Когда они вышли в ночь, небо как будто уже потеряло свои изначальные магнитные силы. Бездонная бледность звезд мерцала отдаленно и неясно. Пахло туманом, близким морозом. Она крепко засунула руки в карманы модного пальто. Отовсюду наступала тьма. Их темная избушка едва выступала, заброшенная в какой-то древний, таинственный лес. Они с трудом отыскали крыльцо, тугую непослушную дверь с железной скобкой, вошли в сени. В темноте Ланге чиркнул спичкой, на них бросились красные испуганные стены и отступились. В сенях ее обдало свежестью, сразу наполнившей весь ее мир детской и жуткой радостью. Она почувствовала нервную дрожь, всю новизну своего положения и вдруг подумала: "Ах, если бы он…" Но она ужаснулась своим глупостям.
Каморка была радостно, до белого румянца печки, натоплена. Пахло сушеным сеном. Его молодой щемящий запах приносил нагретые травки, ромашки, легкое жужжание. Пахло лугами, какими-то веснушками земли. Надя осмотрелась, сбросила пальто, радостно оглянулась на Ланге: она так рада - ему приготовили мягкую постель у самой стены, ему будет хорошо; вообще все пока очень славно. Почему он так долго возится с лампой? Она шумно вздохнула и села на скрипнувший венский стул, опустив руки. Ланге зажег лампу и, не раздеваясь, смотрел на нее в упор.
- Почему вы так смотрите? - спросила она со своей милой улыбкой и вдруг сладко, непритворно зевнула. - Мне так хорошо!
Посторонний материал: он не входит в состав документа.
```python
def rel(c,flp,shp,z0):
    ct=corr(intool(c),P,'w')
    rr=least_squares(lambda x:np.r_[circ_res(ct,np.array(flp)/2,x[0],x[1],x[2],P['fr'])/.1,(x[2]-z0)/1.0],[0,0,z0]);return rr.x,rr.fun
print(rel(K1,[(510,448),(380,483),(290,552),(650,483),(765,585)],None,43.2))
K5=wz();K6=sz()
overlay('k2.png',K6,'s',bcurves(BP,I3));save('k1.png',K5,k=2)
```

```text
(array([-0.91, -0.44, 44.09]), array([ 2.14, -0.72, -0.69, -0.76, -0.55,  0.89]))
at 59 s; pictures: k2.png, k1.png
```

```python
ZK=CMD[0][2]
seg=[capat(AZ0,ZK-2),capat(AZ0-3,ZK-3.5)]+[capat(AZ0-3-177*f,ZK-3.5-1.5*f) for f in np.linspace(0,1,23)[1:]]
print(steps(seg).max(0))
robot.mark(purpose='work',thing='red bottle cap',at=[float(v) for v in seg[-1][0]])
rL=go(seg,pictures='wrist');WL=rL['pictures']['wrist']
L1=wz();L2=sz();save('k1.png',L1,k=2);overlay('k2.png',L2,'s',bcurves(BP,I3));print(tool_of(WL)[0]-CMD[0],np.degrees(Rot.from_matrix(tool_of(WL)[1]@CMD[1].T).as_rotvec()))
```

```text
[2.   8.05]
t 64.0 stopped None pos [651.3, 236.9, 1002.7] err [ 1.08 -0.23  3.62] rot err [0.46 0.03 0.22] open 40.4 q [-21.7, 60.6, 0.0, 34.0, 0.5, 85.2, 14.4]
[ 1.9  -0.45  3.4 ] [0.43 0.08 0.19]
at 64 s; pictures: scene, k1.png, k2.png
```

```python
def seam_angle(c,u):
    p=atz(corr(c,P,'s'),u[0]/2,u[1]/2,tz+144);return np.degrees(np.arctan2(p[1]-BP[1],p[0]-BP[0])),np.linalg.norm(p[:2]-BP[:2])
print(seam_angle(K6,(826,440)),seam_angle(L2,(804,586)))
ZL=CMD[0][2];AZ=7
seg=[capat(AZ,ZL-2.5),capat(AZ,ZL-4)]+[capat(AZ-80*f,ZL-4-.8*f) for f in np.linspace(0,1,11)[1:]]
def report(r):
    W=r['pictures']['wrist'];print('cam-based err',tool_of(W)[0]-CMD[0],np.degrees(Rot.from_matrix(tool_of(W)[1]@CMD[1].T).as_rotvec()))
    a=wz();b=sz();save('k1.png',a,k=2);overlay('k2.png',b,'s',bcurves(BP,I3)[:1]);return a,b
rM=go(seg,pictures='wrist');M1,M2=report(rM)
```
Вы знаете, я лягу, ну а вы что-нибудь расскажете… Нет, нет! Мне не хочется спать.
- Быть может, вы выпьете рюмку коньяку?
Он поставил рыжую, словно освещенную солнцем бутылку, рюмку, стакан.
- Нет, нет, я не пью…
Он налил в стакан, выпил, закупорил бутылку.
- Пойду угощу Лексеича, ну а вы раздевайтесь, ложитесь. Я постучусь.